The optimum condition for the success of a third party is general dissatisfaction with established political parties and/or their policies on one or more issues.  The most successful third party in American history was the Whig Party, formed in 1832 from two existing third parties (the National Republican Party and the Anti-Masonic Party).  The Whigs were composed of a diverse group of supporters, who had little in common except for their opposition to Andrew Jackson and Martin Van Buren.  The Whigs successfully elected two presidents (William Henry Harrison and Zachary Taylor), and the party's ranks included a young Abraham Lincoln.  The Whigs fielded their last presidential candidate (General Winfield Scott) in 1852; the Whigs subsequently became part of the newly-founded Republican Party, which still exists. 
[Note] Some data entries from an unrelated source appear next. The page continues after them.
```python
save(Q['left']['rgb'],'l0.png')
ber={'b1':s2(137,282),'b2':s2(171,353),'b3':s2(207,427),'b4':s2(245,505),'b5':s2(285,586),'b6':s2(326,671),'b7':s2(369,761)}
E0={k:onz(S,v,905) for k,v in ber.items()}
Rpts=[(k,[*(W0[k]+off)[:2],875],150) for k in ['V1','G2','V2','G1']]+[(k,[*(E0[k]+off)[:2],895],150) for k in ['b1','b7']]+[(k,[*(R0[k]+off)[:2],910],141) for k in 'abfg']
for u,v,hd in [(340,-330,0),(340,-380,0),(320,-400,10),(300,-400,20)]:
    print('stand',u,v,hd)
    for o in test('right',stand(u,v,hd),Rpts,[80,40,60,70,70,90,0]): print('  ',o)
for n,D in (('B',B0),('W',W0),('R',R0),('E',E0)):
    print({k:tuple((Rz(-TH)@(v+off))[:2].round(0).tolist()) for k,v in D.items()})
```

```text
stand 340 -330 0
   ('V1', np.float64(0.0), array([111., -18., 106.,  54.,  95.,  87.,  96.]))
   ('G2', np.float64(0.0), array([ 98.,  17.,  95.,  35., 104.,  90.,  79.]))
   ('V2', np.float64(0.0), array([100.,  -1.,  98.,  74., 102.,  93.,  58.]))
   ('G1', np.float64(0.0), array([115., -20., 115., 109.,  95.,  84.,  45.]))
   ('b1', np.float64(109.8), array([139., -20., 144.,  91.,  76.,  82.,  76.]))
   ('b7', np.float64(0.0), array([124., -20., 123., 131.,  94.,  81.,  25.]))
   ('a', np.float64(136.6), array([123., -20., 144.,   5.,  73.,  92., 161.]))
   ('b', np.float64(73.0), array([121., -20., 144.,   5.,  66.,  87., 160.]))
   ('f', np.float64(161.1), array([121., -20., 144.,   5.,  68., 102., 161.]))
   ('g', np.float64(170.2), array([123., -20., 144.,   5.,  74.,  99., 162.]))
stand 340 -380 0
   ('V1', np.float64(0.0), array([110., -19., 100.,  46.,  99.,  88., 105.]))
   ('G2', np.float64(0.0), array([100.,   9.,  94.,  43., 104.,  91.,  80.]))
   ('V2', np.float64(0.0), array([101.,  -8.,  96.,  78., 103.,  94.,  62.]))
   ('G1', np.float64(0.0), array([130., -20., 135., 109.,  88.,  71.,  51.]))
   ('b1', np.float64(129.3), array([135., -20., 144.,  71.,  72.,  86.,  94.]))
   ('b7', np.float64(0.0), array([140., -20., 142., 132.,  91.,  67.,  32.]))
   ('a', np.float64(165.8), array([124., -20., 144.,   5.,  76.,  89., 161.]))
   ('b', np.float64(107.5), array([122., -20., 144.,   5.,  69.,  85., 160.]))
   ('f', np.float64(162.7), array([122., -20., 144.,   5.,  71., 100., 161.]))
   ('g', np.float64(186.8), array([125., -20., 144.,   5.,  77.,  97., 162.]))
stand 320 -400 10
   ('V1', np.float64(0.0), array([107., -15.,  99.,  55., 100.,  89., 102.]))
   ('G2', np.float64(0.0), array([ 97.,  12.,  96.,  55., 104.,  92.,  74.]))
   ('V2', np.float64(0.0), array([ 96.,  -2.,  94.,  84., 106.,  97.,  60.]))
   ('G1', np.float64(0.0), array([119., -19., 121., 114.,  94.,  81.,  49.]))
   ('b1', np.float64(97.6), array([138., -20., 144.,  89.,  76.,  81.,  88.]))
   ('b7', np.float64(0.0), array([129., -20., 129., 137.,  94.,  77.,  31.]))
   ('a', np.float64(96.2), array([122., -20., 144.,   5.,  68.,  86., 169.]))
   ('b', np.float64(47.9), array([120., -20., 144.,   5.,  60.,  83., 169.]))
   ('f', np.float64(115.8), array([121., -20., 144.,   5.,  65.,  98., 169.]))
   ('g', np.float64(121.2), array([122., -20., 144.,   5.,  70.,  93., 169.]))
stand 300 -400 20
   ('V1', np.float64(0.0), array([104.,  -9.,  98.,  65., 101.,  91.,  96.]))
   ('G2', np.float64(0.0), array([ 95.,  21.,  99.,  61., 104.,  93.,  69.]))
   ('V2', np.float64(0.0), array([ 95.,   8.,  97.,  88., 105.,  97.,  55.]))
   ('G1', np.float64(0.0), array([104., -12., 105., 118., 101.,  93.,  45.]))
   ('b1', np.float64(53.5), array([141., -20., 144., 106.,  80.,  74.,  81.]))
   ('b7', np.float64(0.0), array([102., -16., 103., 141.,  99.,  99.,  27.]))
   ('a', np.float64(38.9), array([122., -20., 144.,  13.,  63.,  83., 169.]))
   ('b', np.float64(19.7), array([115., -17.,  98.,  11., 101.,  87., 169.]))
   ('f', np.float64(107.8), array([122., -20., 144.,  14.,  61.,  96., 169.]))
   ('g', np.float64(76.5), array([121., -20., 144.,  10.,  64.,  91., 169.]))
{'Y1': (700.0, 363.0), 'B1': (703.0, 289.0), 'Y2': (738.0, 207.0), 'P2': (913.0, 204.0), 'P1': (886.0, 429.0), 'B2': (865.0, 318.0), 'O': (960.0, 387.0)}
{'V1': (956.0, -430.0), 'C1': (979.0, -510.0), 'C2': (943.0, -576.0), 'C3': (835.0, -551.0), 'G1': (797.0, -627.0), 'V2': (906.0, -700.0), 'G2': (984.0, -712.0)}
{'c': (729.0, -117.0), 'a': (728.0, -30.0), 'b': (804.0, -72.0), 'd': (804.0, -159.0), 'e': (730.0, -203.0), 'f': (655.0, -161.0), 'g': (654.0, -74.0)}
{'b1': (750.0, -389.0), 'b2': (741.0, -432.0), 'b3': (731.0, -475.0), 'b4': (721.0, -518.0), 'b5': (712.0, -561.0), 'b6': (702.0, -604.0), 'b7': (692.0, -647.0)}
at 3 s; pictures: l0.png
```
In 1948, Strom Thurmond's States' Rights Democrats won a handful of Southern states in the general election; in that same year, former Vice-President Henry Wallace led the Progressive Party, but captured no electoral votes.  In 1968 Alabama Governor George Wallace's American Independent Party captured 13 electoral votes, but was not a factor thereafter.  Thurmond ran on a pledge to continue segregation, Henry Wallace ran on a platform which called for peace at any price with the Soviet Union, and George Wallace's campaign was based on "law and order", and also appealed to the segregationist element.